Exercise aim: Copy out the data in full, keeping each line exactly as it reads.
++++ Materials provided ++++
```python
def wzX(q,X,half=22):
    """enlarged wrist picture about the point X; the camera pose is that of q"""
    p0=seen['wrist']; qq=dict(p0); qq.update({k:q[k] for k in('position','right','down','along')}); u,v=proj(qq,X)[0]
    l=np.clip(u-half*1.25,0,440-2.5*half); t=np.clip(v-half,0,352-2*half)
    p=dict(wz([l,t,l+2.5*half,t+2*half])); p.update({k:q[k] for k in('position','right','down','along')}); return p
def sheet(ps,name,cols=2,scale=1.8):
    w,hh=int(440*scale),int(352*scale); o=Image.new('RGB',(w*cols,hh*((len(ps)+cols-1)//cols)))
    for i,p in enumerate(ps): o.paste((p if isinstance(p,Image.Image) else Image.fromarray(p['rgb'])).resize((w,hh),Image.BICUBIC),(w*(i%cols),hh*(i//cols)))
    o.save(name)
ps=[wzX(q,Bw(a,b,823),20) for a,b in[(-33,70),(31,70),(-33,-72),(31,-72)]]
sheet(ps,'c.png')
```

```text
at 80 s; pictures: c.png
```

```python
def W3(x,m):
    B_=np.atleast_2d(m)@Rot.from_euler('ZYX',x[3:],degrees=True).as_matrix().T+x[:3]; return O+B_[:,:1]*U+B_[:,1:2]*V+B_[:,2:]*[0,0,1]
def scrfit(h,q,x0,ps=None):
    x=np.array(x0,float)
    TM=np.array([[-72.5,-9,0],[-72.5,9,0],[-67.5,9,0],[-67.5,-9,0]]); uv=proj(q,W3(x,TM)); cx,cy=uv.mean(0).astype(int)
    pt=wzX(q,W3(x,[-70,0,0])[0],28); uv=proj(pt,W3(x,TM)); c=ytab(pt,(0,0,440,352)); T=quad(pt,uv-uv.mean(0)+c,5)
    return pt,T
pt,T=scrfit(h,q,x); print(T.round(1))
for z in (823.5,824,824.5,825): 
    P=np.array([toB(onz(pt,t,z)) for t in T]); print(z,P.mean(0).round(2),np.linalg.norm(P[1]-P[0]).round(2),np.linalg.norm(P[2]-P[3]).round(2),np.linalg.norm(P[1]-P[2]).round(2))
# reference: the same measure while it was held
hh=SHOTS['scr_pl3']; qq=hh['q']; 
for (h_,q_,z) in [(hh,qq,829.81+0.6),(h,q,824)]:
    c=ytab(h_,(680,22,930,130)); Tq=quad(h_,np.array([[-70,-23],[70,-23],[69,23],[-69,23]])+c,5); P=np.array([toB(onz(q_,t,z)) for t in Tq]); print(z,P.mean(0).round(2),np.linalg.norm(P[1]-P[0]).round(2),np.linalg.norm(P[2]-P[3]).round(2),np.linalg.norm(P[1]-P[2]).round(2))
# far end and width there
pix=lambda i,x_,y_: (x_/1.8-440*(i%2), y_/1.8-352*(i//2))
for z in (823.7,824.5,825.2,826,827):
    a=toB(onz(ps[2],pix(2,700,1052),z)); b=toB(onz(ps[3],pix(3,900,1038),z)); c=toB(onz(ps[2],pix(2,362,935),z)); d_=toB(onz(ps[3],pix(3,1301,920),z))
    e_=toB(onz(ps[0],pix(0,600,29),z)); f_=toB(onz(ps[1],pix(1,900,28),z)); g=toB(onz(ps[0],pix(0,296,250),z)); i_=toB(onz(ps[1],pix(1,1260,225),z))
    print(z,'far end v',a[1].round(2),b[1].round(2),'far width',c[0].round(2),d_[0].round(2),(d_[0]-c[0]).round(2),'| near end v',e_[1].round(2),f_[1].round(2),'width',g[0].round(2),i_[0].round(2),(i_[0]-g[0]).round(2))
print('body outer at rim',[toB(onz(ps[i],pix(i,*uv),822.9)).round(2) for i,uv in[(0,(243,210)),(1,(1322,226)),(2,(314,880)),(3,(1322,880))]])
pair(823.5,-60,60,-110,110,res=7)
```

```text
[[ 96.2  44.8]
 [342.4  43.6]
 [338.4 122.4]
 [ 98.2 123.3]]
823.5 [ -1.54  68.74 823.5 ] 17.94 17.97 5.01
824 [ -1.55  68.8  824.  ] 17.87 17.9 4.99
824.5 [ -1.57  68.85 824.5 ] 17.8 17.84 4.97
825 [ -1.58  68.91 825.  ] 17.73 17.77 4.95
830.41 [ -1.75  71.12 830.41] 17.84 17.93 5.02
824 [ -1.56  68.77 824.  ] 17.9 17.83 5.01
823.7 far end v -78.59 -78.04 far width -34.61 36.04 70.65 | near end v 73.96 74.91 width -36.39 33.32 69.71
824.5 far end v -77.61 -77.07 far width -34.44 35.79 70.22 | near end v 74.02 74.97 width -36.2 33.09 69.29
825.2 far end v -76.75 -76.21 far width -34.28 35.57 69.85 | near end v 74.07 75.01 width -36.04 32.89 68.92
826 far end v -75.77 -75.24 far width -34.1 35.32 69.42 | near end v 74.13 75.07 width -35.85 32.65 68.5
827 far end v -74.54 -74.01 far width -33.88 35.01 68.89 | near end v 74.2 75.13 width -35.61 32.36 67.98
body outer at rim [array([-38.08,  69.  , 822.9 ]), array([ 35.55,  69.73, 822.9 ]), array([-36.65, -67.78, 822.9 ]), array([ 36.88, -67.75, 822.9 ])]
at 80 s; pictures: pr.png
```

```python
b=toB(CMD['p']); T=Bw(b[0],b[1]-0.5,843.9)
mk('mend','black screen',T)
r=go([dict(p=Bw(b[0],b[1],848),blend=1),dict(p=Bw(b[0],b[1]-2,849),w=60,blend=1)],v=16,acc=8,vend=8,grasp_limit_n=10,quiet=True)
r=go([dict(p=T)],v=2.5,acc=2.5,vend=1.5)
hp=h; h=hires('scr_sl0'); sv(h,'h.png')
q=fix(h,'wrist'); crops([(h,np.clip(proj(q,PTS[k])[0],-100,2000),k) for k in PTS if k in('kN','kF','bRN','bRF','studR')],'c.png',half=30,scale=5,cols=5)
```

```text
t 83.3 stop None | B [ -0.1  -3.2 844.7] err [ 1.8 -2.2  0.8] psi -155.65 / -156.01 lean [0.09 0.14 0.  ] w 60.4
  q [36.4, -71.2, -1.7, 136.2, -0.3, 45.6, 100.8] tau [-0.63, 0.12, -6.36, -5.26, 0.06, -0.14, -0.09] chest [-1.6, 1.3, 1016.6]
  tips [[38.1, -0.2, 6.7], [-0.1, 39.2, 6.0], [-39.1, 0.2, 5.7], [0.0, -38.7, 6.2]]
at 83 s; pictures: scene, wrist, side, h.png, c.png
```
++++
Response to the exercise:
```python
def wzX(q,X,half=22):
    """enlarged wrist picture about the point X; the camera pose is that of q"""
    p0=seen['wrist']; qq=dict(p0); qq.update({k:q[k] for k in('position','right','down','along')}); u,v=proj(qq,X)[0]
    l=np.clip(u-half*1.25,0,440-2.5*half); t=np.clip(v-half,0,352-2*half)
    p=dict(wz([l,t,l+2.5*half,t+2*half])); p.update({k:q[k] for k in('position','right','down','along')}); return p
def sheet(ps,name,cols=2,scale=1.8):
    w,hh=int(440*scale),int(352*scale); o=Image.new('RGB',(w*cols,hh*((len(ps)+cols-1)//cols)))
    for i,p in enumerate(ps): o.paste((p if isinstance(p,Image.Image) else Image.fromarray(p['rgb'])).resize((w,hh),Image.BICUBIC),(w*(i%cols),hh*(i//cols)))
    o.save(name)
ps=[wzX(q,Bw(a,b,823),20) for a,b in[(-33,70),(31,70),(-33,-72),(31,-72)]]
sheet(ps,'c.png')
```

```text
at 80 s; pictures: c.png
```

```python
def W3(x,m):
    B_=np.atleast_2d(m)@Rot.from_euler('ZYX',x[3:],degrees=True).as_matrix().T+x[:3]; return O+B_[:,:1]*U+B_[:,1:2]*V+B_[:,2:]*[0,0,1]
def scrfit(h,q,x0,ps=None):
    x=np.array(x0,float)
    TM=np.array([[-72.5,-9,0],[-72.5,9,0],[-67.5,9,0],[-67.5,-9,0]]); uv=proj(q,W3(x,TM)); cx,cy=uv.mean(0).astype(int)
    pt=wzX(q,W3(x,[-70,0,0])[0],28); uv=proj(pt,W3(x,TM)); c=ytab(pt,(0,0,440,352)); T=quad(pt,uv-uv.mean(0)+c,5)
    return pt,T
pt,T=scrfit(h,q,x); print(T.round(1))
for z in (823.5,824,824.5,825): 
    P=np.array([toB(onz(pt,t,z)) for t in T]); print(z,P.mean(0).round(2),np.linalg.norm(P[1]-P[0]).round(2),np.linalg.norm(P[2]-P[3]).round(2),np.linalg.norm(P[1]-P[2]).round(2))
# reference: the same measure while it was held
hh=SHOTS['scr_pl3']; qq=hh['q']; 
for (h_,q_,z) in [(hh,qq,829.81+0.6),(h,q,824)]:
    c=ytab(h_,(680,22,930,130)); Tq=quad(h_,np.array([[-70,-23],[70,-23],[69,23],[-69,23]])+c,5); P=np.array([toB(onz(q_,t,z)) for t in Tq]); print(z,P.mean(0).round(2),np.linalg.norm(P[1]-P[0]).round(2),np.linalg.norm(P[2]-P[3]).round(2),np.linalg.norm(P[1]-P[2]).round(2))
# far end and width there
pix=lambda i,x_,y_: (x_/1.8-440*(i%2), y_/1.8-352*(i//2))
for z in (823.7,824.5,825.2,826,827):
    a=toB(onz(ps[2],pix(2,700,1052),z)); b=toB(onz(ps[3],pix(3,900,1038),z)); c=toB(onz(ps[2],pix(2,362,935),z)); d_=toB(onz(ps[3],pix(3,1301,920),z))
    e_=toB(onz(ps[0],pix(0,600,29),z)); f_=toB(onz(ps[1],pix(1,900,28),z)); g=toB(onz(ps[0],pix(0,296,250),z)); i_=toB(onz(ps[1],pix(1,1260,225),z))
    print(z,'far end v',a[1].round(2),b[1].round(2),'far width',c[0].round(2),d_[0].round(2),(d_[0]-c[0]).round(2),'| near end v',e_[1].round(2),f_[1].round(2),'width',g[0].round(2),i_[0].round(2),(i_[0]-g[0]).round(2))
print('body outer at rim',[toB(onz(ps[i],pix(i,*uv),822.9)).round(2) for i,uv in[(0,(243,210)),(1,(1322,226)),(2,(314,880)),(3,(1322,880))]])
pair(823.5,-60,60,-110,110,res=7)
```

```text
[[ 96.2  44.8]
 [342.4  43.6]
 [338.4 122.4]
 [ 98.2 123.3]]
823.5 [ -1.54  68.74 823.5 ] 17.94 17.97 5.01
824 [ -1.55  68.8  824.  ] 17.87 17.9 4.99
824.5 [ -1.57  68.85 824.5 ] 17.8 17.84 4.97
825 [ -1.58  68.91 825.  ] 17.73 17.77 4.95
830.41 [ -1.75  71.12 830.41] 17.84 17.93 5.02
824 [ -1.56  68.77 824.  ] 17.9 17.83 5.01
823.7 far end v -78.59 -78.04 far width -34.61 36.04 70.65 | near end v 73.96 74.91 width -36.39 33.32 69.71
824.5 far end v -77.61 -77.07 far width -34.44 35.79 70.22 | near end v 74.02 74.97 width -36.2 33.09 69.29
825.2 far end v -76.75 -76.21 far width -34.28 35.57 69.85 | near end v 74.07 75.01 width -36.04 32.89 68.92
826 far end v -75.77 -75.24 far width -34.1 35.32 69.42 | near end v 74.13 75.07 width -35.85 32.65 68.5
827 far end v -74.54 -74.01 far width -33.88 35.01 68.89 | near end v 74.2 75.13 width -35.61 32.36 67.98
body outer at rim [array([-38.08,  69.  , 822.9 ]), array([ 35.55,  69.73, 822.9 ]), array([-36.65, -67.78, 822.9 ]), array([ 36.88, -67.75, 822.9 ])]
at 80 s; pictures: pr.png
```

```python
b=toB(CMD['p']); T=Bw(b[0],b[1]-0.5,843.9)
mk('mend','black screen',T)
r=go([dict(p=Bw(b[0],b[1],848),blend=1),dict(p=Bw(b[0],b[1]-2,849),w=60,blend=1)],v=16,acc=8,vend=8,grasp_limit_n=10,quiet=True)
r=go([dict(p=T)],v=2.5,acc=2.5,vend=1.5)
hp=h; h=hires('scr_sl0'); sv(h,'h.png')
q=fix(h,'wrist'); crops([(h,np.clip(proj(q,PTS[k])[0],-100,2000),k) for k in PTS if k in('kN','kF','bRN','bRF','studR')],'c.png',half=30,scale=5,cols=5)
```

```text
t 83.3 stop None | B [ -0.1  -3.2 844.7] err [ 1.8 -2.2  0.8] psi -155.65 / -156.01 lean [0.09 0.14 0.  ] w 60.4
  q [36.4, -71.2, -1.7, 136.2, -0.3, 45.6, 100.8] tau [-0.63, 0.12, -6.36, -5.26, 0.06, -0.14, -0.09] chest [-1.6, 1.3, 1016.6]
  tips [[38.1, -0.2, 6.7], [-0.1, 39.2, 6.0], [-39.1, 0.2, 5.7], [0.0, -38.7, 6.2]]
at 83 s; pictures: scene, wrist, side, h.png, c.png
```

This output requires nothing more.